For that, and for many other reasons, hundreds of women across the world  descended on the streets and went on strike in their countries to join the International Women’s Day protest.  

In the U.S, the first mass International Women’s Strike - named "A Day Without a Woman" -  closed schools, shops and moved thousands of women out in the streets to highlight the gender pay gap and show solidarity with the global women’s movement.

Crowds rallied on the steps of Congress in Washington DC, while others gathered in New York, Philadelphia, Baltimore, Milwaukee, Washington and Berkeley and Democratic women in the House staged a symbolic walkout in solidarity.

The strike – billed “A Day Without a Woman” – marked the first major action since the global women’s marches on 21 January, which attracted up to 2 million people onto the streets to protest against violence against women, inequality, oppression and misogyny.

Wednesday’s strike is reminiscent of the recent  “A Day Without Immigrants,” walkouts organized in protest of Trump-administration policies meant to show what the country would be like without the work of immigrants. According to a study by the Center of American Progress, a left-leaning think tank, it would cost the U.S. gross domestic product $21 billion if all American women who work outside of the home for pay took a day off

 "This kind of strike is really something new", L.A. Kauffman, a historian of radical protest in America, said in The Atlantic.

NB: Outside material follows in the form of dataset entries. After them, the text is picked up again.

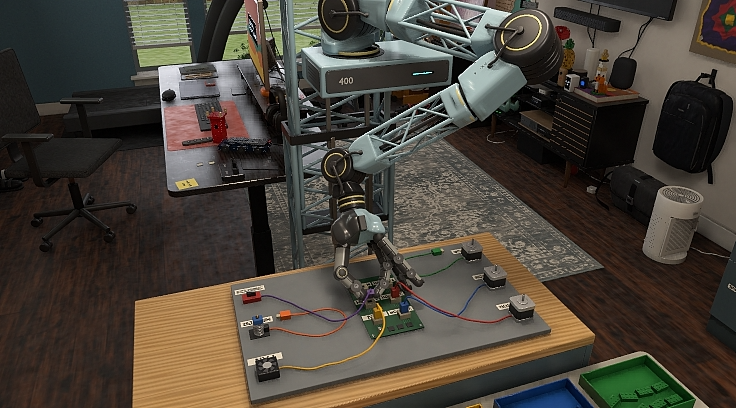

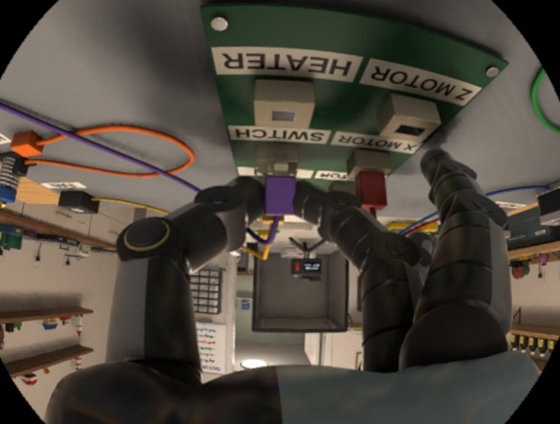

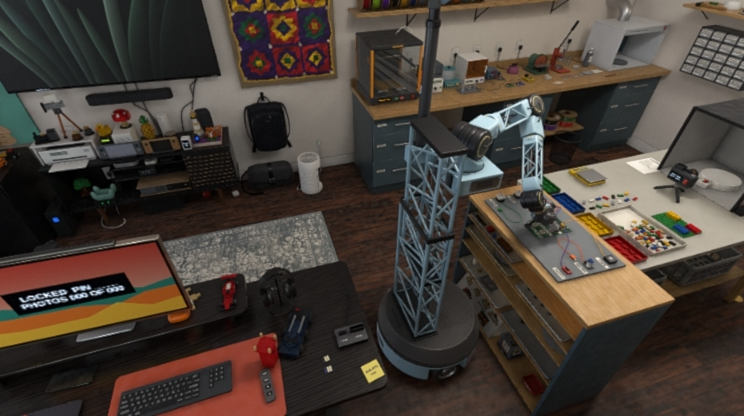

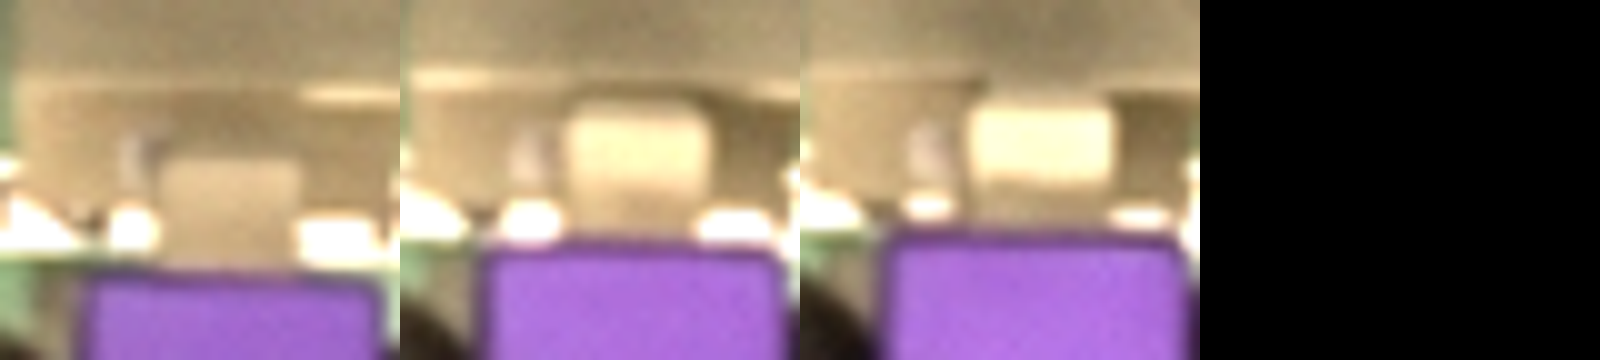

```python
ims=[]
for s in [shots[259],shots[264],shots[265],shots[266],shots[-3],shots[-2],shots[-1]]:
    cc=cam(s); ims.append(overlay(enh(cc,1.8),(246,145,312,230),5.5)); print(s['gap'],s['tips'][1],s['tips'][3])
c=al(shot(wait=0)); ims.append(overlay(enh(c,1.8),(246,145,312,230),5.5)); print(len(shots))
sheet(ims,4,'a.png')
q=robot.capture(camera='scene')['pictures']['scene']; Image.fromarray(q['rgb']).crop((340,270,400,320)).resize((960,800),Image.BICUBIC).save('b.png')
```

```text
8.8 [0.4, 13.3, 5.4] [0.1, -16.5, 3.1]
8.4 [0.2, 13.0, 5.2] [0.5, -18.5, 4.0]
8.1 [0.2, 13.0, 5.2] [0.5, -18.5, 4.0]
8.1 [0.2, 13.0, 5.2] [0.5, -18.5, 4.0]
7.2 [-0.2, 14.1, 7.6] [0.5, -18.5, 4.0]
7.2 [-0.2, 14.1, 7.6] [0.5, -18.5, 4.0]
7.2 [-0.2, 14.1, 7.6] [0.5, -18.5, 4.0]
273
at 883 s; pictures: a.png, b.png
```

According to the expert, a general strike like this one represents a new model of protest. And that may be an example of how Trump’s presidency -stirring civic engagement from his opponents as well as his supporters- could be revitalizing American democracy.

President Trump weighed in early with a brief statement, writing a message of respect on Twitter for women and the role they play in the economy: "On International Women's Day, join me in honoring the critical role of women here in America & around the world.", Trump tweeted.

Across South America mass strikes and demonstrations drew attention to high rates of femicide. In Argentina protests kicked off with a “ruidazo” – a traditional banging of pots and pans – followed by a march in Buenos Aires to protest against the 78% rise in femicide in the past eight years.